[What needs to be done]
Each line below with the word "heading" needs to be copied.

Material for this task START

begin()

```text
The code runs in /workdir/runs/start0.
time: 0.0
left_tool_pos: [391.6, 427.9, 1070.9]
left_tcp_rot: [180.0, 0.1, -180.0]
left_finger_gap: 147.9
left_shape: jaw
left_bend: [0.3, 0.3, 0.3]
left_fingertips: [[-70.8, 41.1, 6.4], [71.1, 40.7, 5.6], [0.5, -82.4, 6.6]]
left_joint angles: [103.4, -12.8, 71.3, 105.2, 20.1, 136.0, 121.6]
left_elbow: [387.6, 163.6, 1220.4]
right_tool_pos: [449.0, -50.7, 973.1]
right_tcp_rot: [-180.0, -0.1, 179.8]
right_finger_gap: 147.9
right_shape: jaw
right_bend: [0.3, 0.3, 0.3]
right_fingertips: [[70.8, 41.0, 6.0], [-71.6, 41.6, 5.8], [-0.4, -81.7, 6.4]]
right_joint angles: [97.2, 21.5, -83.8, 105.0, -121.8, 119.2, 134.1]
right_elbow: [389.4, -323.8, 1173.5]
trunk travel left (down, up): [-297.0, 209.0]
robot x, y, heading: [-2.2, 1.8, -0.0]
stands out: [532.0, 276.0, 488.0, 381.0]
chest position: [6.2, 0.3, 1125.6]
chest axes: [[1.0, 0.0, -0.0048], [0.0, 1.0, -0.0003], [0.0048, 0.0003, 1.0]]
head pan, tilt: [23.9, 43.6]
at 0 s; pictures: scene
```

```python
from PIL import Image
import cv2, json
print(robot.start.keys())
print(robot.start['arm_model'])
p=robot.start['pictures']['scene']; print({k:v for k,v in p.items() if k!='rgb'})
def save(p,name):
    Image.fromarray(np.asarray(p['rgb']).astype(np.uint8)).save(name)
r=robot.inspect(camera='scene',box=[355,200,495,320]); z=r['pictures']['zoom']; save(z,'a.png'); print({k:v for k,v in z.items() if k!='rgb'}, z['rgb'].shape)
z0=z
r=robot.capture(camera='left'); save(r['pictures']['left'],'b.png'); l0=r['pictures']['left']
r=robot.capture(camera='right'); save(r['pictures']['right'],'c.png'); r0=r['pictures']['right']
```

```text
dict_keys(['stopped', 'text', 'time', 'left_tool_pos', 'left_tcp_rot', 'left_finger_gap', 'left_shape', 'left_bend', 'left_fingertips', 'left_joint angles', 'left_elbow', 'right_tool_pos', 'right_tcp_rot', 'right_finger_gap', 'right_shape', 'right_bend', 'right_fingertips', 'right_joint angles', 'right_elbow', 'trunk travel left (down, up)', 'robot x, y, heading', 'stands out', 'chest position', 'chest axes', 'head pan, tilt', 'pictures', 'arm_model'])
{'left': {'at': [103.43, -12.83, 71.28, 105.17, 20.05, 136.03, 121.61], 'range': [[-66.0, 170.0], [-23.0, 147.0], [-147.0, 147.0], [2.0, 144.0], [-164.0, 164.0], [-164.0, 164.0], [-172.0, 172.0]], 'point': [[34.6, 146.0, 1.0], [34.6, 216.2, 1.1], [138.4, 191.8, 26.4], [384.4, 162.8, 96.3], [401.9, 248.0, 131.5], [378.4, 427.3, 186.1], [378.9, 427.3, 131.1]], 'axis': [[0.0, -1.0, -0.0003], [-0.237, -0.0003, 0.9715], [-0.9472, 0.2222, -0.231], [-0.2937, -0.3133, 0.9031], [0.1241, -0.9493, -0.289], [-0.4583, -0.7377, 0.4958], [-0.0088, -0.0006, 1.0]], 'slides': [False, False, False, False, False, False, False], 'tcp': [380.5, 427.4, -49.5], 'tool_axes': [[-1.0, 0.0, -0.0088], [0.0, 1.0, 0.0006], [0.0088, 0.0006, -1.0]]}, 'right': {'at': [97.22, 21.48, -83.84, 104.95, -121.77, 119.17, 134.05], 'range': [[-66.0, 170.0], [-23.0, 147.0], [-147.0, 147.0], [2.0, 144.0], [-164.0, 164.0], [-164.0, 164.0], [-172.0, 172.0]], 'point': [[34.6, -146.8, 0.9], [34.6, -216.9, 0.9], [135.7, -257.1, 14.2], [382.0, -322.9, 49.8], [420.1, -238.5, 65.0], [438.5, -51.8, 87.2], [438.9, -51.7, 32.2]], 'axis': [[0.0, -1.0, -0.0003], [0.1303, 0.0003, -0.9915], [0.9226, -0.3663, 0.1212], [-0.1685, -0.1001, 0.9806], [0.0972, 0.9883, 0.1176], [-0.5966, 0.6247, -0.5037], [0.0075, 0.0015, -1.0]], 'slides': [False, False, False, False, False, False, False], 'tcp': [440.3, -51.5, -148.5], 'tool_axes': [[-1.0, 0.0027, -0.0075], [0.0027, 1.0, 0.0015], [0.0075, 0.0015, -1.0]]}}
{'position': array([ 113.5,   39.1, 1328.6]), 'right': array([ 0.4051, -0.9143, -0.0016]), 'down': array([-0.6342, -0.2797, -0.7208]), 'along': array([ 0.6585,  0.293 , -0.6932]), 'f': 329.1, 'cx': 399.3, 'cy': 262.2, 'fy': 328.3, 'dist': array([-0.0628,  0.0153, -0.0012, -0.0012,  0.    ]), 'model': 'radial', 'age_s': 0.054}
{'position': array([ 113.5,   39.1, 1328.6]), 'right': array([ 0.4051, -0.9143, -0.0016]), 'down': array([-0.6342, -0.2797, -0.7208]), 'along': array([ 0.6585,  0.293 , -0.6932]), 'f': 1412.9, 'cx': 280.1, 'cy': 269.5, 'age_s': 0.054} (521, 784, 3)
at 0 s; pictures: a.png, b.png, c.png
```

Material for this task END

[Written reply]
robot x, y, heading: [-2.2, 1.8, -0.0]
dict_keys(['stopped', 'text', 'time', 'left_tool_pos', 'left_tcp_rot', 'left_finger_gap', 'left_shape', 'left_bend', 'left_fingertips', 'left_joint angles', 'left_elbow', 'right_tool_pos', 'right_tcp_rot', 'right_finger_gap', 'right_shape', 'right_bend', 'right_fingertips', 'right_joint angles', 'right_elbow', 'trunk travel left (down, up)', 'robot x, y, heading', 'stands out', 'chest position', 'chest axes', 'head pan, tilt', 'pictures', 'arm_model'])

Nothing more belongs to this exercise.